Dalam buku tersebut, David Osborne dan Ted Gaebler menegaskan bahwa organisasi yang sehat harus digerakkan oleh “misi” yang jelas, bukan oleh peraturan. Misi yang jelas tersebut harus menjadi komitmen bersama untuk diwujudkan. Agar menjadi komitmen bersama, misi tersebut harus disusun, disadari dan dipahami oleh semua anggota organisasi. Energi dan potensi positif yang ada pada anggota organisasi harus didayagunakan secara maksimal untuk mewujudkan misi tersebut. Pengelolaan energi dan potensi positif harus dalam bingkai memberikan ruang dan kepercayaan yang sama pada semua anggota organisasi untuk mewujudkan misi. Disini tidak boleh ada diskriminasi, karena diskriminasi hanya akan mematikan energi dan postensi serta membunuh motivasi.
Teori David Osborne dan Ted Gaebler tentang Reinventing Government patut dipelajari dan dibaca oleh seluruh ketua dan pimpinan pengadilan. Teori tersebut mencerahkan dan cukup bagus sebagai alternatif dalam mengelola managemen kantor. Teori dan buku David Osborne dan Ted Gaebler tersebut telah diterjemahkan ke dalam bahasa Indonesia dengan judul Mewirausahakan Birokrasi. Untuk itu, buku itu patut dibaca oleh seluruh pimpinan lembaga peradilan.
Teori ini muncul sebagai respon atas buruknya pelayanan publik yang terjadi di pemerintahan Amerika sehingga timbul krisis kepercayaan terhadap pemerintah. Bahkan di penghujung tahun 1980-an, majalah Time pada sampul mukanya menanyakan: "Sudah Matikah Pemerintahan?". Di awal tahun 1990-an, jawaban yang muncul bagi kebanyakan orang Amerika adalah "Ya".

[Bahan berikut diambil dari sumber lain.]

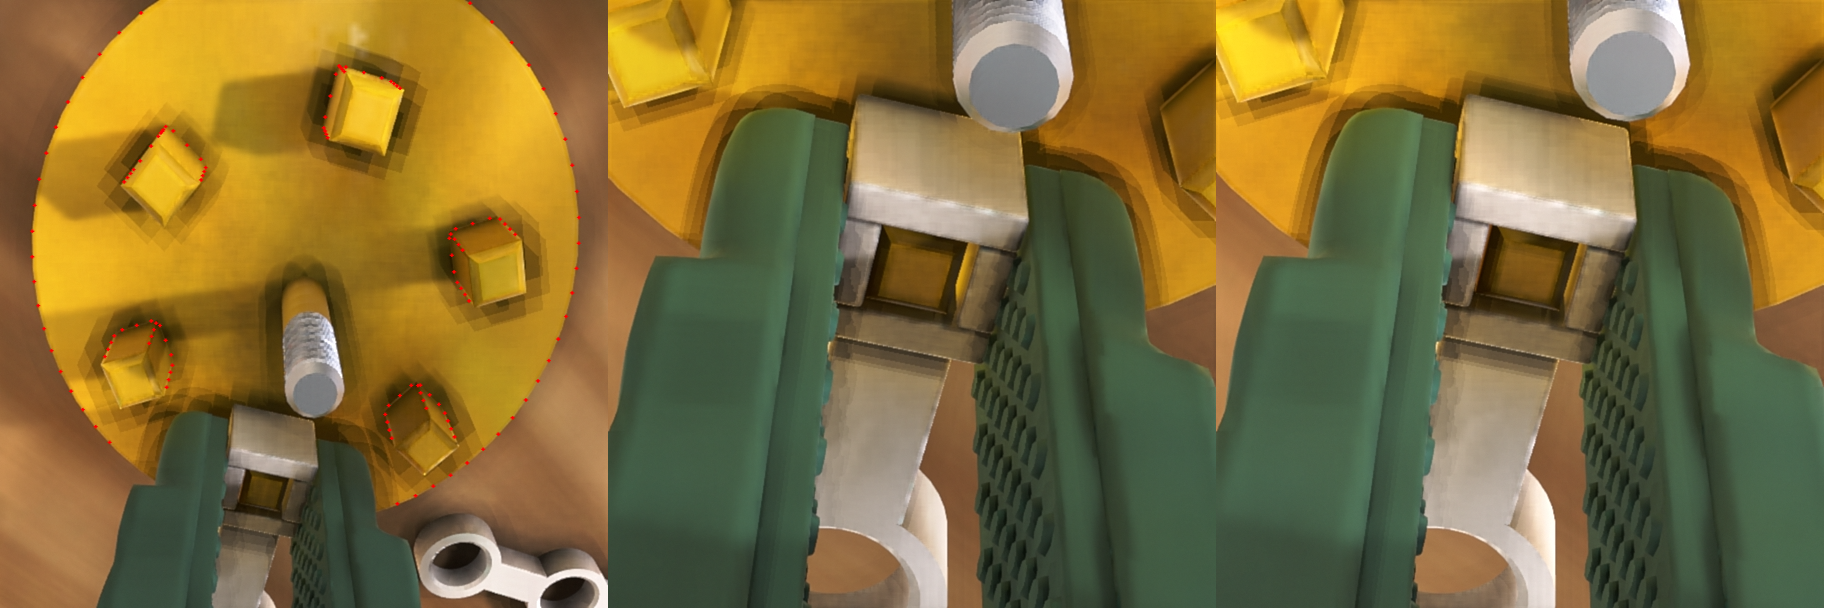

Buruknya pelayanan publik ini dibuktikan dengan menurunya kualitas pendidikan, sekolah-sekolah di negeri AS adalah yang terburuk di antara negara-negara maju. Sisitem pengadilan kacau dan penuh KKN. Rumah tahanan begitu sesak, sehingga banyak narapidana menjadi bebas. Sistem pemeliharaan kesehatan tidak terkendali. Banyak kota dan negara bagian yang dibanggakan pailit dengan defisit multi-milyaran dolar sehingga ribuan pekerja diberhentikan dari kerja.

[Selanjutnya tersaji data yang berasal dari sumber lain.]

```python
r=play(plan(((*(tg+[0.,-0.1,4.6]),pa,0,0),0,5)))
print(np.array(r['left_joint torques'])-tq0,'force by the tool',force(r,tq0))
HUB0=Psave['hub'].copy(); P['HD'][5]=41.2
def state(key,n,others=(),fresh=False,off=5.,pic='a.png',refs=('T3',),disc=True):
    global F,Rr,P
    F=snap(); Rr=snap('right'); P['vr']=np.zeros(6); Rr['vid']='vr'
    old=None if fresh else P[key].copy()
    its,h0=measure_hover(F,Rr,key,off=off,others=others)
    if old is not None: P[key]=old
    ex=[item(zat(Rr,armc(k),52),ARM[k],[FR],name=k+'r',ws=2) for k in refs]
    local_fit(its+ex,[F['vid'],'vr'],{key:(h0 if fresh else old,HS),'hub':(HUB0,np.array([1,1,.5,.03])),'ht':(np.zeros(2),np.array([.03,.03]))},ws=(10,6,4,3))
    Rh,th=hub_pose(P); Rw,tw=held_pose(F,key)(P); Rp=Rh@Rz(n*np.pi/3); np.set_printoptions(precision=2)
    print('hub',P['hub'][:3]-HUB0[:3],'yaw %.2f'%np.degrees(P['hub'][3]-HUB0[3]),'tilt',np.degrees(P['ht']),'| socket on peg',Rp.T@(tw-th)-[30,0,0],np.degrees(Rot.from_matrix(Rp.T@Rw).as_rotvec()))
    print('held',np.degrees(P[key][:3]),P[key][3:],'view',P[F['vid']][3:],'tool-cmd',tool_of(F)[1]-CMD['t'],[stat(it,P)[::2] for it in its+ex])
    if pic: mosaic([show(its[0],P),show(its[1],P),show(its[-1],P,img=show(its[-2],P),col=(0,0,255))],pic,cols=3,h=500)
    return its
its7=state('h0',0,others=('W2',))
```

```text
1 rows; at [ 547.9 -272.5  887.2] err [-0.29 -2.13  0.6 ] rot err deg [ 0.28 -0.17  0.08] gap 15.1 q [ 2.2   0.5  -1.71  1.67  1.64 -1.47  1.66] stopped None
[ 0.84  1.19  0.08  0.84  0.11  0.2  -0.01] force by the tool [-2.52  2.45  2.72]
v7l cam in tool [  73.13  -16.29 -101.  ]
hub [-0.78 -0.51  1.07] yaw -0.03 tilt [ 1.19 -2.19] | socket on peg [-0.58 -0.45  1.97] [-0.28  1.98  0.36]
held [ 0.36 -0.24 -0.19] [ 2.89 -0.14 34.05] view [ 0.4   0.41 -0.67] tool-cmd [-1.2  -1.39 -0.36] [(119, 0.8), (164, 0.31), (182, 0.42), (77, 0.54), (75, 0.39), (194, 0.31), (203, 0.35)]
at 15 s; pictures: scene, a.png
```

Gagasan-gagasan Osborne dan Gaebler tentang Reinventing Government pada pokoknya mencakup 10 prinsip untuk mewirausahakan birokrasi. Pada pokoknya 10 prinsip tersebut adalah: (1) Birokrasi katalis: mengarahkan ketimbang mengayuh; (2) Birokrasi milik rakyat: memberi wewenang ketimbang melayani; (3) Birokrasi yang kompetitif: menyuntikkan persaingan ke dalam pemberian pelayanan; (4) Birokrasi yang digerakkan oleh misi: mengubah organisasi yang digerakkan oleh peraturan; (5) Birokrasi yang berorientasi hasil: membiayai hasil, bukan masukan; (6) Birokrasi berorientasi pelanggan: memenuhi kebutuhan pelanggan, bukan birokrasi; (7) Birokrasi wirausaha: menghasilkan ketimbang membelanjakan; (8) Birokrasi antisipatif: mencegah daripada mengobati; (9) Birokrasi desentralisasi: dari hierarki menuju partisipasi dan tim kerja; dan (10) Birorasi berorientasi pasar: mendongkrak perubahan melalui pasar.
Sekali lagi, selamat buat PA Sumbawa besar dan selamat berprestasi dan berkarya yang terbaik buat yang lain untuk perbaikan citra dunia pengadilan. Wassalam.
Bakda Subuh, Sumbawa Besar 8 Maret 2012.